15th Oct ’16- ‘Andy’s proposed to Diya,’ announces my friend and the boy in question’s rakhi sister, to our married friends, who are joining us late for dinner. ‘Kyaa?’, asks the Bhoppu. ‘ Abbe, kyaa? Pasand karta hu isko, shaadi karna chahta hu,’ laughs the 41 year old, man- child I’ve known for a couple of decades. All my bravery is just bravado, I’m a total and complete coward who is totally taken aback by his candour. A couple of days ago, over dinner he put ‘his cards on the table’, asking me to give a thought to the idea of him and I being together. I didn’t take it seriously, after all in my younger years I was- the queen of the rebound. When people are coming out of relationships, they need someone to cling to and he and I are the same brand of aashiqs. It takes us a fraction of a second to fall for someone. Up until the moment he announces it to our jingbang, that he’s giving me time to think about it, I don’t give it a real thought.

Have you ever been haunted by a memory? Despite my terrible recalling power, I’ve been haunted by three. One is coming home, at the age of nine and the help showing me a burnt suit, ‘tumhari mummy ne jalaa liya he, apne aapko!’. The other is getting out of the car at AIIMS, my ex walking behind me, some of my brother’s friends crying. Meeting my mother and suddenly being told.’your baby is dead.’ Yelling at Mom, to stop speaking rubbish and then being told, it’s true. I remember till the moment I fell to the floor oh, so dramatically and tore my suit. The rest is a haze. The first two, I get why I’m haunted by. The last one, standing in front of a boy crying, I wonder why that keeps popping up at the most inopportune time.

As the alcohol makes its way into my system that night and the man-child becomes sweeter, I start to panic. That memory from 2014, starts playing in my head in a constant loop. I’m a terrible drunk… the alcohol makes me howl, like a child. After a point, my mind blanks out. I wake up in Bhoppu’s, son’s room. Spend the entire day in bed, unable to stop that damn loop from playing. Bhoppu, fusses over me like a mother hen and the man-child comes over so that he can drop me home. ‘You know it’s easy to tell someone, something in private and to later back out of it. It’s harder to back out of something that you’ve declared in front of people,’ he says. ‘I get that,’ I reply.

I’m welcomed home by a sarcastic father, ‘Paramjit Singh ke bacche ho ke, ulti karti ho!

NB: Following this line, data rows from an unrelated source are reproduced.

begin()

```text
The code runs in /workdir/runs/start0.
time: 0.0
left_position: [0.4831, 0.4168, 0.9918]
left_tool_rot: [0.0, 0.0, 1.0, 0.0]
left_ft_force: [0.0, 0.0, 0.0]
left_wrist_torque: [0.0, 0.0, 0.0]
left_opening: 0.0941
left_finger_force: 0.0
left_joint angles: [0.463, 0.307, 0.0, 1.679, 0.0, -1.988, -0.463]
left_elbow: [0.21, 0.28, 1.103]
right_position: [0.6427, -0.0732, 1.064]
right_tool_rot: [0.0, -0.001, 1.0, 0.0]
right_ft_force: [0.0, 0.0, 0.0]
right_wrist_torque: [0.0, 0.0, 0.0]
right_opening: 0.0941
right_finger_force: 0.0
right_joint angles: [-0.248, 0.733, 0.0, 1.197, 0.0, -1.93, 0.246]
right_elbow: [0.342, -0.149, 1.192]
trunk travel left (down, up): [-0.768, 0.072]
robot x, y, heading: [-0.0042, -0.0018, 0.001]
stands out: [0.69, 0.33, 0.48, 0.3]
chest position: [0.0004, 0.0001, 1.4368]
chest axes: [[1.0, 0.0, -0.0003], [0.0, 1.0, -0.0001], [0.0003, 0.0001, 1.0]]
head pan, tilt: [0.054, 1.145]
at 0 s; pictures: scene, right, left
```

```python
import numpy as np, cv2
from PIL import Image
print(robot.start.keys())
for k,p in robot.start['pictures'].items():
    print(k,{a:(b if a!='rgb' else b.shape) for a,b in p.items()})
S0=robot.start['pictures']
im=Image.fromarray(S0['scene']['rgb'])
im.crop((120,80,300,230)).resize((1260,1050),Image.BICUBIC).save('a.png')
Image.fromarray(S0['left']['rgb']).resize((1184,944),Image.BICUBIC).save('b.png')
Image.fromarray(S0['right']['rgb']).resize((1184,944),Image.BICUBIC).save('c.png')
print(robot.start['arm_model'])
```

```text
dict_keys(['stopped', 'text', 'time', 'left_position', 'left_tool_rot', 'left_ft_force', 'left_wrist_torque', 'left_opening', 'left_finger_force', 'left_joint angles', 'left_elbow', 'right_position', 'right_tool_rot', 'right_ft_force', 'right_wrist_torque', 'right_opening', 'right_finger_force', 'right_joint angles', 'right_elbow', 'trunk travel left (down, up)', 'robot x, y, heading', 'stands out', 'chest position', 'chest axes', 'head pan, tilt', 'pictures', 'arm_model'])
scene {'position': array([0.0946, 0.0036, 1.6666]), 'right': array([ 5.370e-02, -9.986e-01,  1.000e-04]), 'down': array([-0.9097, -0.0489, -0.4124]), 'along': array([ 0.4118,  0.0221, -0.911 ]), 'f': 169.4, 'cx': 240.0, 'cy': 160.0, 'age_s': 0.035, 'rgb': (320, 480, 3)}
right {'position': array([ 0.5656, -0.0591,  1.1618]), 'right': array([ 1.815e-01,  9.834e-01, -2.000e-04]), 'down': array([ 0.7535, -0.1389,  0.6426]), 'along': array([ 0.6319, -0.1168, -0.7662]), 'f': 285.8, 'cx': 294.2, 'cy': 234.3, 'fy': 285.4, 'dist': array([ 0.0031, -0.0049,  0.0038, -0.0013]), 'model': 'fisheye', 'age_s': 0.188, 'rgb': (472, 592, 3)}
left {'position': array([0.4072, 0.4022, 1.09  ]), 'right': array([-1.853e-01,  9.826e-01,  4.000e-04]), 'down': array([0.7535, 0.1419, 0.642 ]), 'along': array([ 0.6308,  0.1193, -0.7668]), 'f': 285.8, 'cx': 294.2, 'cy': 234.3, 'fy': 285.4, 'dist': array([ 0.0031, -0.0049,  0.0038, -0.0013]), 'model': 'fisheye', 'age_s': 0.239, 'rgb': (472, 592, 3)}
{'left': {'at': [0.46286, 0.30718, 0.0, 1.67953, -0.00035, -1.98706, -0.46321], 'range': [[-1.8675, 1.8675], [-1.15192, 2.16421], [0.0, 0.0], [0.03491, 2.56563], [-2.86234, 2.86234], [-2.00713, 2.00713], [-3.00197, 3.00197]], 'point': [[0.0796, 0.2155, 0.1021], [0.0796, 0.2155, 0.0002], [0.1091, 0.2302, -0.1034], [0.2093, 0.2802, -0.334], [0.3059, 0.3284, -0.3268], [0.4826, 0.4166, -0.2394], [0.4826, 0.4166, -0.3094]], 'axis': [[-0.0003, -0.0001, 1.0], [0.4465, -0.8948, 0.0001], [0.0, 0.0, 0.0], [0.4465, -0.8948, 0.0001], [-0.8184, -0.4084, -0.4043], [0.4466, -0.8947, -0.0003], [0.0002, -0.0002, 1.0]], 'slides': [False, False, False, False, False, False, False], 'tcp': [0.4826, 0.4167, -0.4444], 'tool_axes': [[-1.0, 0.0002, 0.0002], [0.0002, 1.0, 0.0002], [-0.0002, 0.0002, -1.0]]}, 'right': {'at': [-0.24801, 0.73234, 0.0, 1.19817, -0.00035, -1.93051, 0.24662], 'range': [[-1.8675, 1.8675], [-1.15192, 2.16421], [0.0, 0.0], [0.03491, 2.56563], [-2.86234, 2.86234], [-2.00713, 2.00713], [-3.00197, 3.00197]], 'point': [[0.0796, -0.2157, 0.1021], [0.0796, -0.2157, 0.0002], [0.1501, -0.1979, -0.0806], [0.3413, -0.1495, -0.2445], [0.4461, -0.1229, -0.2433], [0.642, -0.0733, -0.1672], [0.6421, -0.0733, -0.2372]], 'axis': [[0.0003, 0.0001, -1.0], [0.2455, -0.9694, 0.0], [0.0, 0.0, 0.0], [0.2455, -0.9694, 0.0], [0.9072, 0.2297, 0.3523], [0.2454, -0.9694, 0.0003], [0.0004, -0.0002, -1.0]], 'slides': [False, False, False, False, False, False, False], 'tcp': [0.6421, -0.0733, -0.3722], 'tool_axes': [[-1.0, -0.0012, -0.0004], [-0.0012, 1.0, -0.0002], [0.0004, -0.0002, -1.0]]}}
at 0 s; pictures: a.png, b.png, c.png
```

Both my children were useless drunks.’ A little while later,  I enter an empty basement. A couple of days in a year, I hate being alone. Its one of those days. Drift in and out of sleep, as the loop plays in my head. The boy who waits, calls on the landline. I’m comforted by the sound of a voice I’m unafraid of. Speak to him for a couple of minutes and as I’m ending the conversation I’m reminded of what he once told me. ‘You need to be tricked, slowly, otherwise, you run away. That’s why I don’t push you, I know you’ll throw a fit. When you’ve pushed me back enough times to see if I’ll run and when I don’t, that’s when you’ll agree.’

I wonder when will I be ready and who’ll be strong enough to be my man as I play ‘nobody’ on a loop. ‘I don’t need noooobodddyyy’, should get me through the night.